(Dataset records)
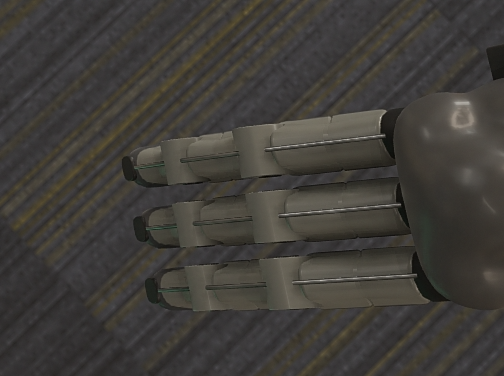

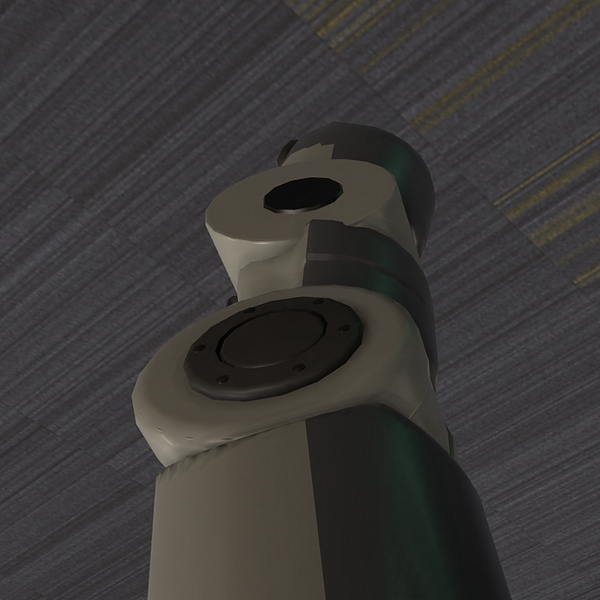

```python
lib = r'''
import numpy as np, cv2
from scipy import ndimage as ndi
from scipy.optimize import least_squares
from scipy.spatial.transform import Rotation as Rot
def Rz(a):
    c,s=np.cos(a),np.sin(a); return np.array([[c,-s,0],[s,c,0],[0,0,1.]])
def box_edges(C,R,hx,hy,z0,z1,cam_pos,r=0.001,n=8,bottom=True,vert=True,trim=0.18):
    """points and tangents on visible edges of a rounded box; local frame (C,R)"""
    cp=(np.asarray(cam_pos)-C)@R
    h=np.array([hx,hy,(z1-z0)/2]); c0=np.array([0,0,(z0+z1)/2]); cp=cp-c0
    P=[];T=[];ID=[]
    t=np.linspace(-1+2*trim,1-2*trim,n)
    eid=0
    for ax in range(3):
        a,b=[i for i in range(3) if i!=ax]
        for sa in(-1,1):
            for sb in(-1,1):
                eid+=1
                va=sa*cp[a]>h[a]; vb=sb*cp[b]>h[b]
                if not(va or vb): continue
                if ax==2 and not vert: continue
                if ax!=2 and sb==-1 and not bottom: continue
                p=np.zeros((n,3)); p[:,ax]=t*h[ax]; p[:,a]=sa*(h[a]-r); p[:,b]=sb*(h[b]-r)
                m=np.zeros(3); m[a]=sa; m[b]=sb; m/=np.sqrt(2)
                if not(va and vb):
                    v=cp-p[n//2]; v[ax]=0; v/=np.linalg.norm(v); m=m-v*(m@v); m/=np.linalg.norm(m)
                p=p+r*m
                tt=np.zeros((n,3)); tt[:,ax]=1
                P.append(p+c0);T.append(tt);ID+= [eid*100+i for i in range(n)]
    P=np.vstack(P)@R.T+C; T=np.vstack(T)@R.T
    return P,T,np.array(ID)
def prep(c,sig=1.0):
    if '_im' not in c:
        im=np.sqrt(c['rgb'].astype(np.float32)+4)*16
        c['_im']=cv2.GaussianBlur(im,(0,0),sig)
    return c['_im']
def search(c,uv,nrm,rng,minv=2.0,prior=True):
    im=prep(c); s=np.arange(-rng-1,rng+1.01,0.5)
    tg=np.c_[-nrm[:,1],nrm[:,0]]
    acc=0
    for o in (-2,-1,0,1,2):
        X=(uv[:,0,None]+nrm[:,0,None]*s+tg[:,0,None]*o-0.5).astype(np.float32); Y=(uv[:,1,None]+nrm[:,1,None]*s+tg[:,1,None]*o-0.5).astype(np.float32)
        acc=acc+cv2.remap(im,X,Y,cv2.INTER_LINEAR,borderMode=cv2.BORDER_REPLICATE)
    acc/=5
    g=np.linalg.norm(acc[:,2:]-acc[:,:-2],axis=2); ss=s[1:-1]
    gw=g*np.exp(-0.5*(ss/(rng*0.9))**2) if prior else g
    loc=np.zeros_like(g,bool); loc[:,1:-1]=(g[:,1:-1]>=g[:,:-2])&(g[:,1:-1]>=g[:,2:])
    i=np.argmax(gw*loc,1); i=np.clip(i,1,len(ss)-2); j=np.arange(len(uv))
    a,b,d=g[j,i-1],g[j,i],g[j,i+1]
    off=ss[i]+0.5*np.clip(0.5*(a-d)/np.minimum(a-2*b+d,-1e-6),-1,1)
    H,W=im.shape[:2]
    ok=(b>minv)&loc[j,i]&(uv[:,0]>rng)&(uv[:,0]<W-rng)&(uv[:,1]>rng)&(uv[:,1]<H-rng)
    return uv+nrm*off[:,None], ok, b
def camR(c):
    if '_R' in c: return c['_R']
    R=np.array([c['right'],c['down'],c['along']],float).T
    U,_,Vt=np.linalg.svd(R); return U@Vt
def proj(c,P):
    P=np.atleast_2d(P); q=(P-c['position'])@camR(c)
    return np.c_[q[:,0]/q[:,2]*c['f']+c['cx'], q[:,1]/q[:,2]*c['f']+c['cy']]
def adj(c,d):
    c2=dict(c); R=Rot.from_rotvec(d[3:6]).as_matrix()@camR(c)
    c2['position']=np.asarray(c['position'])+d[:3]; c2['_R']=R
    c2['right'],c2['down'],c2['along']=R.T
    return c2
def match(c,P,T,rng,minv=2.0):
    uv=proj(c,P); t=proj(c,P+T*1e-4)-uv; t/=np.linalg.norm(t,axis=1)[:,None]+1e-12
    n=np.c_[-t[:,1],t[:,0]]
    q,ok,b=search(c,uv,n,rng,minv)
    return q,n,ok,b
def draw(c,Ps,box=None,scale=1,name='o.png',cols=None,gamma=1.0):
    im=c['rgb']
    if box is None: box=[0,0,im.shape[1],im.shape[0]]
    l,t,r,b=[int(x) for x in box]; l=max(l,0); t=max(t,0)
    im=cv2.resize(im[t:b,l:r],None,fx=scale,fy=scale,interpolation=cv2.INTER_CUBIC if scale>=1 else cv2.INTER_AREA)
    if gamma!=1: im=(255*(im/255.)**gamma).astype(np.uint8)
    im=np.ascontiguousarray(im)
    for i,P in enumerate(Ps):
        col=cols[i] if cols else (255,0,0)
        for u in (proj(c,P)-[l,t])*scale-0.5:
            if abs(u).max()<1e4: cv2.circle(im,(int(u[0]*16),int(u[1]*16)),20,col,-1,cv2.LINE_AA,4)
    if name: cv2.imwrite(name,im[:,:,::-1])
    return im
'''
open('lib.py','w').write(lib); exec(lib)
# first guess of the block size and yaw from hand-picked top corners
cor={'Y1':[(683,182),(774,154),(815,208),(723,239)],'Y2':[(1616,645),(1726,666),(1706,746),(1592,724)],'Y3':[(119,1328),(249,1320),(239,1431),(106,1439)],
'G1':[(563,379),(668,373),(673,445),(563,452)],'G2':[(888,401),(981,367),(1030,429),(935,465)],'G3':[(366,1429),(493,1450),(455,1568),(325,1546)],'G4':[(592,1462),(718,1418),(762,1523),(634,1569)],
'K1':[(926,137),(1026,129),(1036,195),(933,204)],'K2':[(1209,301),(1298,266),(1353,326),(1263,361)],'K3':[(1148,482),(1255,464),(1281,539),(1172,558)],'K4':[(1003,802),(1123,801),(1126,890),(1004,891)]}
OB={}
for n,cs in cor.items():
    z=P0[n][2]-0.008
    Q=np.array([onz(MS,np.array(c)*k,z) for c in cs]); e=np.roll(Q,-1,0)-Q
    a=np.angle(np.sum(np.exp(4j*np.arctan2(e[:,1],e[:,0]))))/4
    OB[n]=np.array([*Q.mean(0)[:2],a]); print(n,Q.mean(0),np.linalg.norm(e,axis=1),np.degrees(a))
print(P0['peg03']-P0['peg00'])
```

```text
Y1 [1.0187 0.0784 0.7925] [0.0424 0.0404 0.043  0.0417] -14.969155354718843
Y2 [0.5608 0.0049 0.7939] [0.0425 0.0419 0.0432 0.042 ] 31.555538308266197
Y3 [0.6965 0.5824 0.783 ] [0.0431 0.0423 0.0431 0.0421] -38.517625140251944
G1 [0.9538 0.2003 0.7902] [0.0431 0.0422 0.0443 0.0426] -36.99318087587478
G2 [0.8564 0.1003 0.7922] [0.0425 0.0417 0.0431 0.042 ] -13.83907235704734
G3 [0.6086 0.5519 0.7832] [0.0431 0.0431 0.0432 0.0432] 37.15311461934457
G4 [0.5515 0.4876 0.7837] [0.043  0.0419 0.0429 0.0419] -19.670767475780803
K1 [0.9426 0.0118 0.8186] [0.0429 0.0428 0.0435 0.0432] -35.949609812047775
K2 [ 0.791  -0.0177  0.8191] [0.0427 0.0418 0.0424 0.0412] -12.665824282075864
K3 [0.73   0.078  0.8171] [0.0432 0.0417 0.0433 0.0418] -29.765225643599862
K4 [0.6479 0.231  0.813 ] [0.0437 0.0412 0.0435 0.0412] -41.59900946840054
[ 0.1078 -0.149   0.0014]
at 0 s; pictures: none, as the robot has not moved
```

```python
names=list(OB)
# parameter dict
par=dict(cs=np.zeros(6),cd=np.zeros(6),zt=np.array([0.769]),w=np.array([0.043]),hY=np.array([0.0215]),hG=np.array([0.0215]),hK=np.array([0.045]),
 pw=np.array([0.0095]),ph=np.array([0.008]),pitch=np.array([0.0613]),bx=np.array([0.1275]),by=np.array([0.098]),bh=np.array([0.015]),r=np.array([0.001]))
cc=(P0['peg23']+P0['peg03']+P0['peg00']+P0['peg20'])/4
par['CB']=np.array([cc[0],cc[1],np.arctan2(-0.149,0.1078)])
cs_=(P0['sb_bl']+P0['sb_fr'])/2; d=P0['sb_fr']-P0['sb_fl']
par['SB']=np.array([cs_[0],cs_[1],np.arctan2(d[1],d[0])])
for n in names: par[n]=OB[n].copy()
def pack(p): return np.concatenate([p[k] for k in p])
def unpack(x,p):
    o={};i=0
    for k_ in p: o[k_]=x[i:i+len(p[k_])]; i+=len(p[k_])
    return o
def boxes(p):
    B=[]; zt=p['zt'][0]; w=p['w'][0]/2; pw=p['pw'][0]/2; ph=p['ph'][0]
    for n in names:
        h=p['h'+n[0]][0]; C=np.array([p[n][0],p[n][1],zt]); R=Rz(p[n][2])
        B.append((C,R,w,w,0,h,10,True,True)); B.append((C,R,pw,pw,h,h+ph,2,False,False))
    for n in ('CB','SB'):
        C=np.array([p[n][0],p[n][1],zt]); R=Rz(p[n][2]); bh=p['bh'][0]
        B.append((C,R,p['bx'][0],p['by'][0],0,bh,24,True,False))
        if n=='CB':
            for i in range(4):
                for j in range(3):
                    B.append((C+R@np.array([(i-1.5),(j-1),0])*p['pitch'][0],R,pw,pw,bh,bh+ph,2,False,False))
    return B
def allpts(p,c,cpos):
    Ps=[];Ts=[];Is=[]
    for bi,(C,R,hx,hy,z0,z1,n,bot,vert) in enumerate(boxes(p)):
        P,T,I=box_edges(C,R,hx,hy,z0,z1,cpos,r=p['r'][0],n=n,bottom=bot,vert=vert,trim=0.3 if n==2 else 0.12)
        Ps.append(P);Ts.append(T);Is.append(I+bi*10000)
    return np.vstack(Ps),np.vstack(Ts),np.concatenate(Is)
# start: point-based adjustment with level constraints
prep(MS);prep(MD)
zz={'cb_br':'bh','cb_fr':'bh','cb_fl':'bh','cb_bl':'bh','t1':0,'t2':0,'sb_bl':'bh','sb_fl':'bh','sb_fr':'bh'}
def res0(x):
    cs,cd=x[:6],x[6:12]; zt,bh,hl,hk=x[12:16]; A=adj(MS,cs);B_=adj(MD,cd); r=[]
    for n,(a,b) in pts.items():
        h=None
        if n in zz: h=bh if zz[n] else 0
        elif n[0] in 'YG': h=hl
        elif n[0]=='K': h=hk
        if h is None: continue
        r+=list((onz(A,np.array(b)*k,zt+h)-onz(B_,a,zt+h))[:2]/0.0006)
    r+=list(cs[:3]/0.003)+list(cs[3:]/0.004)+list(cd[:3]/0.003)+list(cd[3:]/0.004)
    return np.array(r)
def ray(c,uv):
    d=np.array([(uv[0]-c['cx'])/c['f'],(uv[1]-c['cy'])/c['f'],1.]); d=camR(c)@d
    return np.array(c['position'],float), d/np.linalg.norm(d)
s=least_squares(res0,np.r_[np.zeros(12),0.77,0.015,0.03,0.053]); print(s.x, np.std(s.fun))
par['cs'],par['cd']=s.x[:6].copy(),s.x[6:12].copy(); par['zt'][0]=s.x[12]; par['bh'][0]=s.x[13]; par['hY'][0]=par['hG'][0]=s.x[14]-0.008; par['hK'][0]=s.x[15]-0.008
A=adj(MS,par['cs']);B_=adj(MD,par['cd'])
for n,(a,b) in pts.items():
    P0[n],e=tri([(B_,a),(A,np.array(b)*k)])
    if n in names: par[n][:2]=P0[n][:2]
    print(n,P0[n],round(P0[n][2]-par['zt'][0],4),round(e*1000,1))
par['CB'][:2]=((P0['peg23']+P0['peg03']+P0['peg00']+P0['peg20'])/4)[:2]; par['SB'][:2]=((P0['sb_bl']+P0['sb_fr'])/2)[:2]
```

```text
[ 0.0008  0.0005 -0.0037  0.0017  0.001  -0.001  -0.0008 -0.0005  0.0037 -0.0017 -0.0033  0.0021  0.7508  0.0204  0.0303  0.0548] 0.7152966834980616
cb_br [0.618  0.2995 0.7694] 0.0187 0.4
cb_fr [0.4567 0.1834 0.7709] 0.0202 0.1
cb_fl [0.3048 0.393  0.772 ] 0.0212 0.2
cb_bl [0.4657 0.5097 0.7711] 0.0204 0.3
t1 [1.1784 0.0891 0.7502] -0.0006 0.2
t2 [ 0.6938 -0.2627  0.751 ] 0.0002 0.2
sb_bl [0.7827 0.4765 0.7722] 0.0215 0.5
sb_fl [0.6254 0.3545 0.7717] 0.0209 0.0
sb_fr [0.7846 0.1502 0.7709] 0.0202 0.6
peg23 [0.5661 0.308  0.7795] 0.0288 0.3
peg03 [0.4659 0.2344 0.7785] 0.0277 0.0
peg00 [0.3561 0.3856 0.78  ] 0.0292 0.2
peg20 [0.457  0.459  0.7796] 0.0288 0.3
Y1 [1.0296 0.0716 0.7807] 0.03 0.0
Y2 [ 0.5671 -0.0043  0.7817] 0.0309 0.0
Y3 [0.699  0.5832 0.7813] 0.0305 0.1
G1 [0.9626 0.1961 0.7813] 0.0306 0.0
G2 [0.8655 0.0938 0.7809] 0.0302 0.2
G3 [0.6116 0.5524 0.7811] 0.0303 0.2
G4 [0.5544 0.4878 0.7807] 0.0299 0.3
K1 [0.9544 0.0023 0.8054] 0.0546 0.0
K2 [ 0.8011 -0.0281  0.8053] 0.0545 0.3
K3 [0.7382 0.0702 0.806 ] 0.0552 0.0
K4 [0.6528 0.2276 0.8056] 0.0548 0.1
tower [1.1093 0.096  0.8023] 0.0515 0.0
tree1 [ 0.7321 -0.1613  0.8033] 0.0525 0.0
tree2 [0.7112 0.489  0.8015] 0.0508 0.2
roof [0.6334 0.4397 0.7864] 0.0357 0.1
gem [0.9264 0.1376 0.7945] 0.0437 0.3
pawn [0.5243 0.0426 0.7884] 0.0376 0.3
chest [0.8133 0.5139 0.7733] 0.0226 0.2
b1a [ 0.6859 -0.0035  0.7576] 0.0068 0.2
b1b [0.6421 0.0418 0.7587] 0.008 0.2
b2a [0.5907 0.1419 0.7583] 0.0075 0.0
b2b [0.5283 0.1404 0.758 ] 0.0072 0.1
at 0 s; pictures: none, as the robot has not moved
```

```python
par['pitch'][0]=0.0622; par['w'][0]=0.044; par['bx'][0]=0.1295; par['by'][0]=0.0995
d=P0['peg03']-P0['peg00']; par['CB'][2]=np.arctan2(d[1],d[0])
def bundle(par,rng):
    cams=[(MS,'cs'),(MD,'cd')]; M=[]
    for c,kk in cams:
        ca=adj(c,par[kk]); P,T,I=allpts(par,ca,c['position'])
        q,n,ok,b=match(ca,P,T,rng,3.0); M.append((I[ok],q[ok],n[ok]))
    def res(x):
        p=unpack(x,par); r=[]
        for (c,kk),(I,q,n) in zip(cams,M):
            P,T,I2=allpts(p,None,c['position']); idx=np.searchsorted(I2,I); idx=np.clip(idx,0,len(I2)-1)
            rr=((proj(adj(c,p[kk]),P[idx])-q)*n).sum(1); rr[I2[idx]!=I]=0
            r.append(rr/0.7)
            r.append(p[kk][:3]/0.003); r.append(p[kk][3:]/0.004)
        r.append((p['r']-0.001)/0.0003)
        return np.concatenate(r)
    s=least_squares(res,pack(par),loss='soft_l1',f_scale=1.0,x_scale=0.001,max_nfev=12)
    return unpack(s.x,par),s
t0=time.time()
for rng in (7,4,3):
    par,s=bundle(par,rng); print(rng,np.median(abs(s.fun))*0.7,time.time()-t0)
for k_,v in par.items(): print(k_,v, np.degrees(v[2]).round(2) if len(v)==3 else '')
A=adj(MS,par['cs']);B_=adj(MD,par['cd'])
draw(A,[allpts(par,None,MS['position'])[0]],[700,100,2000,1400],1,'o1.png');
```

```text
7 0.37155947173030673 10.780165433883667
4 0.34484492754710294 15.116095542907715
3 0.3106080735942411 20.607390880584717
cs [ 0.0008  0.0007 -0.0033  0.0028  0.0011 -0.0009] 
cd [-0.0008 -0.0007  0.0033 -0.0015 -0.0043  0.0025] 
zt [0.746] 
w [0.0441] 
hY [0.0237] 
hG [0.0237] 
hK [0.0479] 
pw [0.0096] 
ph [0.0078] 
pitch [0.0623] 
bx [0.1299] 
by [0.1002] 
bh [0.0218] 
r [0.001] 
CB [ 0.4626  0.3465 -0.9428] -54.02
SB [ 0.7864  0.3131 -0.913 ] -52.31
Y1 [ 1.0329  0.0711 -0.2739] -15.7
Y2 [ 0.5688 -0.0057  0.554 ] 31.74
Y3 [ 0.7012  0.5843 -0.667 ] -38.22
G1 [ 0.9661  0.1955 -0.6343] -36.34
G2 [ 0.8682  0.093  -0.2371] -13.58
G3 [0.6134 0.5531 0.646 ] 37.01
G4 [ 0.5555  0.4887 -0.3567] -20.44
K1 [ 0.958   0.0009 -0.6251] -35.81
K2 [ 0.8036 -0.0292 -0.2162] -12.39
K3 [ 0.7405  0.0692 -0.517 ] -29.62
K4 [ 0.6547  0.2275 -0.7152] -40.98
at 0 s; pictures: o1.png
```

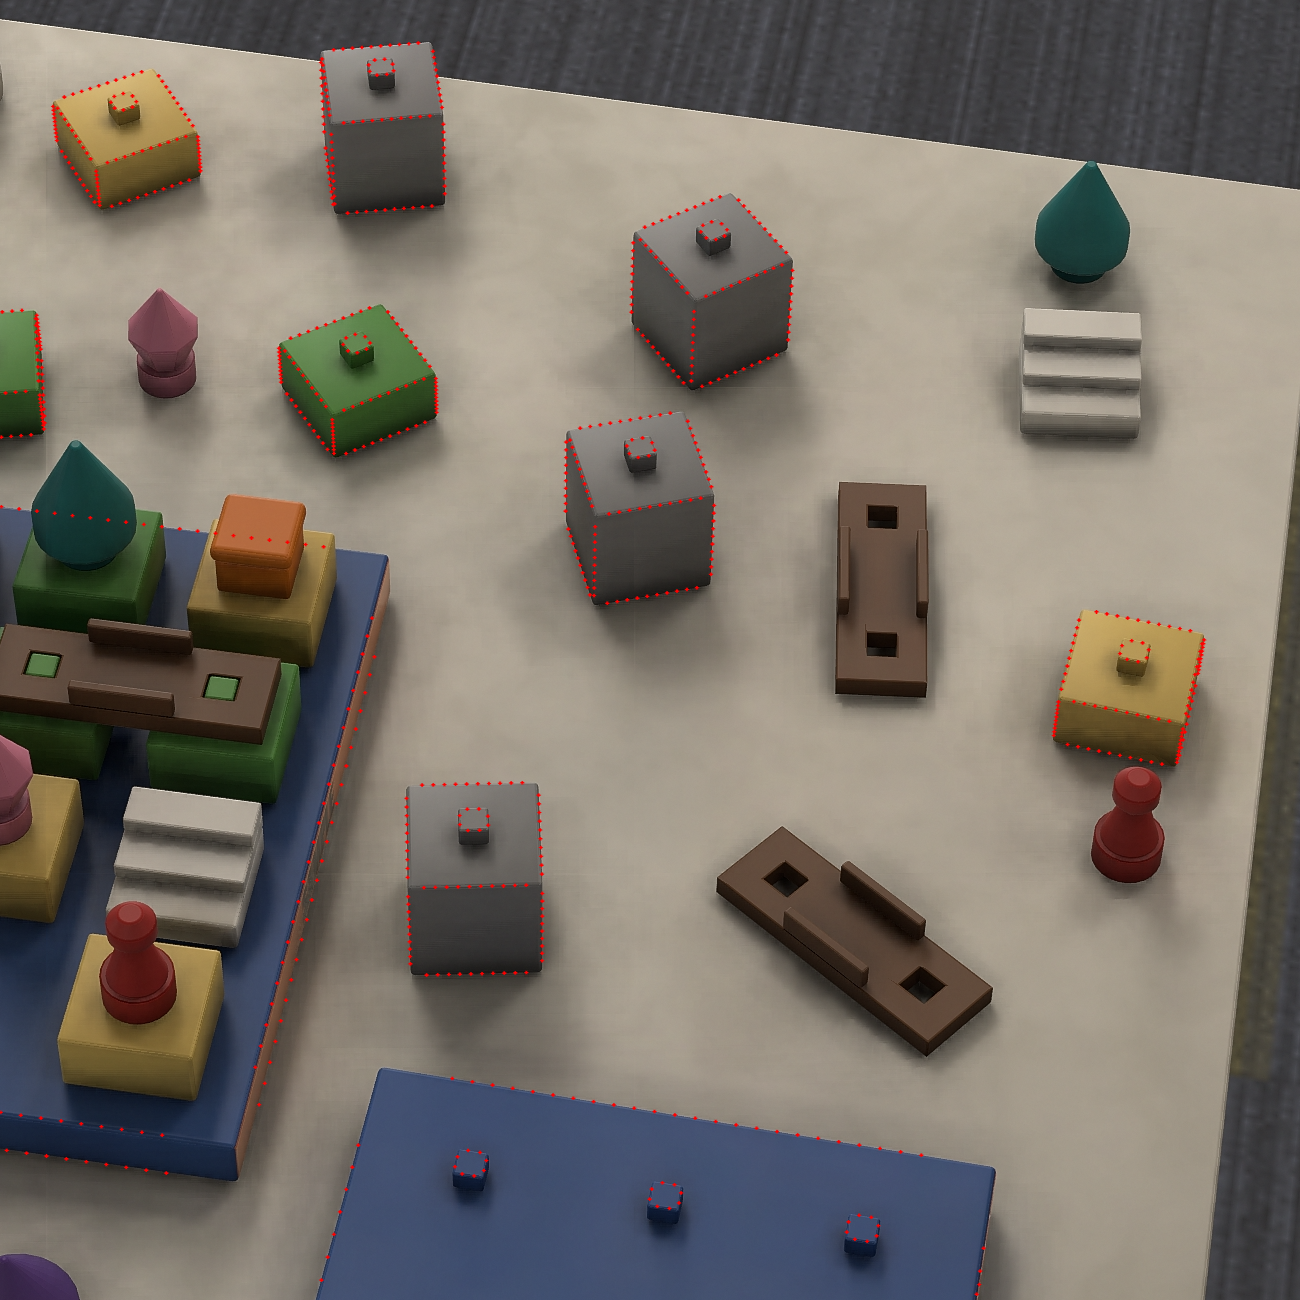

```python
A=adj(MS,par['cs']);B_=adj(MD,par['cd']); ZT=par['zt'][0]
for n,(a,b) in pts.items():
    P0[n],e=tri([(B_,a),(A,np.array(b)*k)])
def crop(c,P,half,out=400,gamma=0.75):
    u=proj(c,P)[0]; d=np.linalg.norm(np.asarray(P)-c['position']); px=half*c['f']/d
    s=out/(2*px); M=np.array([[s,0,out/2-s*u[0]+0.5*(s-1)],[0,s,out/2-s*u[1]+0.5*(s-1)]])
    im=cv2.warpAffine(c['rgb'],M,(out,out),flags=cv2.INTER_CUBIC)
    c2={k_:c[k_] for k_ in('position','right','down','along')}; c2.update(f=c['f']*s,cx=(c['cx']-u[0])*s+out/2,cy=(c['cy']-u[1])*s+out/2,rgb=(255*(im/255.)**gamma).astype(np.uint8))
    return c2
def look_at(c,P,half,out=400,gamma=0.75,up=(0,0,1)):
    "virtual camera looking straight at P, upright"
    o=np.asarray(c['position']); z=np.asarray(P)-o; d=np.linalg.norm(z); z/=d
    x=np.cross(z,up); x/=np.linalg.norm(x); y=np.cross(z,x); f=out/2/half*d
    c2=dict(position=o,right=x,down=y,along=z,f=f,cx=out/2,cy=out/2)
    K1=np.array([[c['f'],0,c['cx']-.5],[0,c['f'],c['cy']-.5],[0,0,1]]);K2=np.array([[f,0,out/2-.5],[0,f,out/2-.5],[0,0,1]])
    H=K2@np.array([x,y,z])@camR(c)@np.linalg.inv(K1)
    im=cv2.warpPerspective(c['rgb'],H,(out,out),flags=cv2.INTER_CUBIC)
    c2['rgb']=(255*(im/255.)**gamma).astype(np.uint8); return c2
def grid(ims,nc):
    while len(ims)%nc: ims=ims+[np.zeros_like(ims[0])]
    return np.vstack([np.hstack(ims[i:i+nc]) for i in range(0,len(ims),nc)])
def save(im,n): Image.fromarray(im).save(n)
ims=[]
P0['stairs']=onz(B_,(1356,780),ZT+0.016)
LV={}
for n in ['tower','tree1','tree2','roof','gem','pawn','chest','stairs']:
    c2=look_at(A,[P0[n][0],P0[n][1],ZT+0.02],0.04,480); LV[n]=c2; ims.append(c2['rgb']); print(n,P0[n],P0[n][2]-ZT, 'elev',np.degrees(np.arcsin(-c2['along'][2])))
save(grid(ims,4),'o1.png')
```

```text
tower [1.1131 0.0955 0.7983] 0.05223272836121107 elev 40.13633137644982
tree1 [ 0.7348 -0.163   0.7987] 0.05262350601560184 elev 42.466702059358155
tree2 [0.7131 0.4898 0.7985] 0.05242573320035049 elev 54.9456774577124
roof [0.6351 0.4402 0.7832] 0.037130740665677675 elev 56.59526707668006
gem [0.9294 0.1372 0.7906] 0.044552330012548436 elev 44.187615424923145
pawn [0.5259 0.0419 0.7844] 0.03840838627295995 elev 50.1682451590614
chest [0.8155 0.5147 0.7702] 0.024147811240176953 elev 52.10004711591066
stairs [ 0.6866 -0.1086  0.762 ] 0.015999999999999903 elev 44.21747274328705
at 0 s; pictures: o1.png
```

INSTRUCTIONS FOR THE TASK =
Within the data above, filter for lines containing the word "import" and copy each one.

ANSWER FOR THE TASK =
import numpy as np, cv2
from scipy import ndimage as ndi
from scipy.optimize import least_squares
from scipy.spatial.transform import Rotation as Rot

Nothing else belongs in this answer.